Não se trata de outro mas do próprio Lula, de volta, versátil e sem apreço pela coerência. A sem-cerimônia o isenta de prestar contas de palavras e atos de que se vale como se acreditasse no que diz. Luiz Inácio Lula da Silva fez uma curva ampla no espaço da candidata que dividia a cena com ele, e não deixou claro o papel que possa vir a desempenhar na peça que, assinada por Pirandelo, não sairia de cartaz. Por enquanto, Lula administra, até pelo telefone, a pesagem das candidaturas que não ajudam nem o petismo e muito menos a social-democracia, na função de empurrar o tempo à frente. Só a candidatura de Dilma Rousseff foi mais ou menos assumida, as demais sequer se confirmam. E uma única andorinha não faz o verão.
Enquanto tudo faz-de-conta, Lula administra pelo telefone a segunda metade do mandato emprestado à presidente Dilma. Para sair do foco de candidato implícito, seu nome não consta mais do elenco das pesquisas. E, para preservar Dilma da indiscrição oposicionista e se beneficiar da coroa de vítima, o ilustre ausente deixou de constar da relação de nomes submetidos ao cidadão distraído, que tem mais a fazer do que falar como alma penada. Trata-se, na verdade, do único candidato que independe do resto. Inclusive da própria eleição. Não demora, voltará a merecer a preferência da maioria pelas razões óbvias, inclusive aquelas das quais a democracia não se livra. As pesquisas, claro.

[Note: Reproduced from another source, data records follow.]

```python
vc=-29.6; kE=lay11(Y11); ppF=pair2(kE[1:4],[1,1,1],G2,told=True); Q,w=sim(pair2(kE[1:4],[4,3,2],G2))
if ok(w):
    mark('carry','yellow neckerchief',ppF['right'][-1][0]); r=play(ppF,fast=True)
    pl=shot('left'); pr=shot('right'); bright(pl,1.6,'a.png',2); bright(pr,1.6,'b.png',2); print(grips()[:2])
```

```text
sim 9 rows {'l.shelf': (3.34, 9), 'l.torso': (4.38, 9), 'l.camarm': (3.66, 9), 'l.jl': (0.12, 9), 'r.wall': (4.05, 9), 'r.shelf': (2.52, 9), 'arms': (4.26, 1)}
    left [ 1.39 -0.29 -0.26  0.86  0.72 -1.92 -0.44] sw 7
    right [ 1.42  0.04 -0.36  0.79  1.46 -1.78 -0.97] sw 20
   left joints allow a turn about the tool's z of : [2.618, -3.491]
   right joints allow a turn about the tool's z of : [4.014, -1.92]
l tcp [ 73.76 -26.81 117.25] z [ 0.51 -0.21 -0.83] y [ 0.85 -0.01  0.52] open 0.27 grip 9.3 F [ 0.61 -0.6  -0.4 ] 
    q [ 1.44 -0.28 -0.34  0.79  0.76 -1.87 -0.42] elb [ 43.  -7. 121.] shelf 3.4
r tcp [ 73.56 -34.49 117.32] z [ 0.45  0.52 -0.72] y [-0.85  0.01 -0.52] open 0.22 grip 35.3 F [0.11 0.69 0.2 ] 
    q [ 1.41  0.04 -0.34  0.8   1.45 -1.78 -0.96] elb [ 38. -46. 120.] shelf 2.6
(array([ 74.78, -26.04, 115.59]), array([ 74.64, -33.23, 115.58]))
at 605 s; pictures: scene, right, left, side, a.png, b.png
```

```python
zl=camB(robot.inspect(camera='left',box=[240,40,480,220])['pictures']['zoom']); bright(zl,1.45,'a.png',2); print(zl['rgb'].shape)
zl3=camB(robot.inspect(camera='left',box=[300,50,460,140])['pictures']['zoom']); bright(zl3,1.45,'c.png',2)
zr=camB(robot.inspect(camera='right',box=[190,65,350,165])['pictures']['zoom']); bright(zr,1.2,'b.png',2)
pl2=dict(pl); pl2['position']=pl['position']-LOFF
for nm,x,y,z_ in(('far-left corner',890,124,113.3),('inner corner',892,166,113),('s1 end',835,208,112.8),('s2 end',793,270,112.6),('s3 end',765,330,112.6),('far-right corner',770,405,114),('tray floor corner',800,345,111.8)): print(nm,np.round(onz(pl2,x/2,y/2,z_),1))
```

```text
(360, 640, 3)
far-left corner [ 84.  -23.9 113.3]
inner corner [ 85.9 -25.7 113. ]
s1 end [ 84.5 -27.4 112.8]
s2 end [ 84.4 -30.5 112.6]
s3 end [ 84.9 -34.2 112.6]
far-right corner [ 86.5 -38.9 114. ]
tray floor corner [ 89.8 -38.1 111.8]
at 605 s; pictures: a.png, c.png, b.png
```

Lula emprestou a Dilma a preferência e, para ganhar tempo, ou perdê-lo com dignidade, deu uma volta mais longa para poupar a vantagem acumulada. A campanha de Dilma assumiu a operação para submeter os concorrentes dela, não dele, ao desgaste do tempo excessivo para quem tem telhado de vidro. Tratou de tirar a ênfase moral do seu caminho e voltou ao atoleiro daquele leilão de interesses em torno de obras e projetos que são verdadeira mina de ouro. Metaforicamente, claro. E a inflação, saudosa, não se fez esperar. O que não era governo e, muito menos, oposição, se alegra (eleitoralmente falando) ao ver a inflação azucrinar a candidata. O resto pode esperar.